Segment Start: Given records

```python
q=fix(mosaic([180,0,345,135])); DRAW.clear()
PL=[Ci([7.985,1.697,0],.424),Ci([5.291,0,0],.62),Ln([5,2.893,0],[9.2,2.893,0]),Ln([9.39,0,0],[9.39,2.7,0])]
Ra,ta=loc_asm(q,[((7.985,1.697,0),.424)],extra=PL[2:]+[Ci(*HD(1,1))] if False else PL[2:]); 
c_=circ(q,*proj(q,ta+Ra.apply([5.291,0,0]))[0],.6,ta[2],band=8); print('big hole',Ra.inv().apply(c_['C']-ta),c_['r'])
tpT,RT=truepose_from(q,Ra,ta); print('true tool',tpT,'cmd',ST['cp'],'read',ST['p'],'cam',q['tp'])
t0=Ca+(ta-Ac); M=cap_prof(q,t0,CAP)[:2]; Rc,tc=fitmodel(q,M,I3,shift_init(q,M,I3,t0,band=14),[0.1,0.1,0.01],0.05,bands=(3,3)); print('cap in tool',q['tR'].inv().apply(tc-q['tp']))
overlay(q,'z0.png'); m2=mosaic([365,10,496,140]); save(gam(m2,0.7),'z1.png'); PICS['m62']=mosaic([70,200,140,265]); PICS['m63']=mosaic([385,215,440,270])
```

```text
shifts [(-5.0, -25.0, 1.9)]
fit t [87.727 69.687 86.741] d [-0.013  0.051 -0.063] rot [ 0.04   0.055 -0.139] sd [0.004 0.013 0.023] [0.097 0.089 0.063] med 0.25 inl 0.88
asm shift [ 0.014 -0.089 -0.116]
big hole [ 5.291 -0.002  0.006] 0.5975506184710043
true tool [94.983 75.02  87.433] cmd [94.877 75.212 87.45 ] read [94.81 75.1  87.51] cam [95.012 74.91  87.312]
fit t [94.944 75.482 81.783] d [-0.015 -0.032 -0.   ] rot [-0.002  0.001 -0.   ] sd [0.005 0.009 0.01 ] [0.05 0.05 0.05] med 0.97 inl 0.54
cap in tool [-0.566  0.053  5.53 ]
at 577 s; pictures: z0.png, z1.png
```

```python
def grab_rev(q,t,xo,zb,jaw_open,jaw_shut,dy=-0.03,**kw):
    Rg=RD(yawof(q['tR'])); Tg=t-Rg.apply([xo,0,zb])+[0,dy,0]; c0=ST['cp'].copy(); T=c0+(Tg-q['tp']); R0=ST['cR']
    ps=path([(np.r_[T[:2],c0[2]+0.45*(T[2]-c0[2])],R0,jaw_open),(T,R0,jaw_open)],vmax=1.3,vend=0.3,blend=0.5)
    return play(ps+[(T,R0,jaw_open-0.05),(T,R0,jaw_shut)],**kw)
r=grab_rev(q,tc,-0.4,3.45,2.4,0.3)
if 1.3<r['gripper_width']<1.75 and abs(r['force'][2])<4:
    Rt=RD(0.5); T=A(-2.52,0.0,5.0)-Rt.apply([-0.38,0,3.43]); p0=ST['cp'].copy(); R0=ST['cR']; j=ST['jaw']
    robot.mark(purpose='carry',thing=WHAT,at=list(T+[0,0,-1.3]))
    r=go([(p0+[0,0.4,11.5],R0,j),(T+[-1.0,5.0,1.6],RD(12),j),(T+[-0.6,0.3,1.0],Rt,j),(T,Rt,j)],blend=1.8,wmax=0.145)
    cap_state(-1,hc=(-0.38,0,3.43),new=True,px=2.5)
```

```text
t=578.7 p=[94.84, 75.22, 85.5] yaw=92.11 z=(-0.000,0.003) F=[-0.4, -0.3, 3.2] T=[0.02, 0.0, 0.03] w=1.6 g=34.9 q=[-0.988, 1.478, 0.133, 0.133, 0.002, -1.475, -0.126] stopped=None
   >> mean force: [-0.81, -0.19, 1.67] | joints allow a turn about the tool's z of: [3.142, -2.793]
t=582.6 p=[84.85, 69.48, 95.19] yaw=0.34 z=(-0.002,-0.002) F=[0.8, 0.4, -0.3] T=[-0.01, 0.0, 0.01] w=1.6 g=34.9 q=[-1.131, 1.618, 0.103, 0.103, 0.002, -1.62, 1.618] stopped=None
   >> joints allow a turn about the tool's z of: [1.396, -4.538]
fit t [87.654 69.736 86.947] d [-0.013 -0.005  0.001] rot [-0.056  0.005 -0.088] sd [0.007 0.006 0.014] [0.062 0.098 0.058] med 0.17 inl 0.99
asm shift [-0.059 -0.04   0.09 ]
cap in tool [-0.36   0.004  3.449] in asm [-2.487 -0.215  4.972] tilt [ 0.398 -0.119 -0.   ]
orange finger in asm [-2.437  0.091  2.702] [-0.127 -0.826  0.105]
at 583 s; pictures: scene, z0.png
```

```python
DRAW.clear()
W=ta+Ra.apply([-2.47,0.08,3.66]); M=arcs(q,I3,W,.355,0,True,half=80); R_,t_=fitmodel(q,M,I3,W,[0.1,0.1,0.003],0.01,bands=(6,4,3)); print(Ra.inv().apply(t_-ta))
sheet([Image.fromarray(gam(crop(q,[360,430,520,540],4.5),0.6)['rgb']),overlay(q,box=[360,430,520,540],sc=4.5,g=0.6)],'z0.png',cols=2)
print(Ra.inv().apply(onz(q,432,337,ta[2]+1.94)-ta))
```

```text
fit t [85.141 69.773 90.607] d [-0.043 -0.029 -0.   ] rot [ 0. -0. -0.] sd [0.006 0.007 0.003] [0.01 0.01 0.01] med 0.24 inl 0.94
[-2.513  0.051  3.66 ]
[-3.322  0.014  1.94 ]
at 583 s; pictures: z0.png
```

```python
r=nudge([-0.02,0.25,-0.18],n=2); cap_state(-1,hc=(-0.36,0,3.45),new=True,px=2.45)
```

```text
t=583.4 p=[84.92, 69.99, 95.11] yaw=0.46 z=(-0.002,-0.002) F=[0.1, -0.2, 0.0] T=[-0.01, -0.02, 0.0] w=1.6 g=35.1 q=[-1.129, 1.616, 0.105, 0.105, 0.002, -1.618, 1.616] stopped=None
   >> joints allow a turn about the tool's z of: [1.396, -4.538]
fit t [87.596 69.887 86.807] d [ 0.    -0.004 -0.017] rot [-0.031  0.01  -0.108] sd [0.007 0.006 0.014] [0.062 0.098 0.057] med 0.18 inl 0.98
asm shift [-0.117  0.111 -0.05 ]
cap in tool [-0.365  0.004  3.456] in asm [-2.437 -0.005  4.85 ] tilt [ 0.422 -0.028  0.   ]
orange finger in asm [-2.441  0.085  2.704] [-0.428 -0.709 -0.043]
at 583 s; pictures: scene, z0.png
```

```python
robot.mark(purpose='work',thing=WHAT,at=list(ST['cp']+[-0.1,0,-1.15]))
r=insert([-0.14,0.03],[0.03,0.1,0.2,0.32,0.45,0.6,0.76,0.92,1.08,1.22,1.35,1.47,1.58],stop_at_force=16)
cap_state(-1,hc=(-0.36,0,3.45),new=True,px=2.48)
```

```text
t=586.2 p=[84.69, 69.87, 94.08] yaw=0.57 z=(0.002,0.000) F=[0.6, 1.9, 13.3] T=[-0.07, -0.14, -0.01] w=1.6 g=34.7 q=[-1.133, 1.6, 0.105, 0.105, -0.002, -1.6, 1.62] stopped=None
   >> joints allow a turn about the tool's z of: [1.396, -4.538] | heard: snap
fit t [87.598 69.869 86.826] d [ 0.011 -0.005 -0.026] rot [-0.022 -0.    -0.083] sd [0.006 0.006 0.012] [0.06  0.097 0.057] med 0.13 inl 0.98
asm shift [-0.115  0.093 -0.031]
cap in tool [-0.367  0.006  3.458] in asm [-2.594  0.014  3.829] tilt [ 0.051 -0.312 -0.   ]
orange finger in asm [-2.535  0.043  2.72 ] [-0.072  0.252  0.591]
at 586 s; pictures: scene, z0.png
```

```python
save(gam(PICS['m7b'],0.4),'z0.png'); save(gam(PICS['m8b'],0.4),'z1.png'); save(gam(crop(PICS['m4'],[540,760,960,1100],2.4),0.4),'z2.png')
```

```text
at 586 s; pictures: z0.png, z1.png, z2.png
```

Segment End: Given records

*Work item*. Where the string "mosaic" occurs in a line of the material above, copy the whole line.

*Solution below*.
q=fix(mosaic([180,0,345,135])); DRAW.clear()
overlay(q,'z0.png'); m2=mosaic([365,10,496,140]); save(gam(m2,0.7),'z1.png'); PICS['m62']=mosaic([70,200,140,265]); PICS['m63']=mosaic([385,215,440,270])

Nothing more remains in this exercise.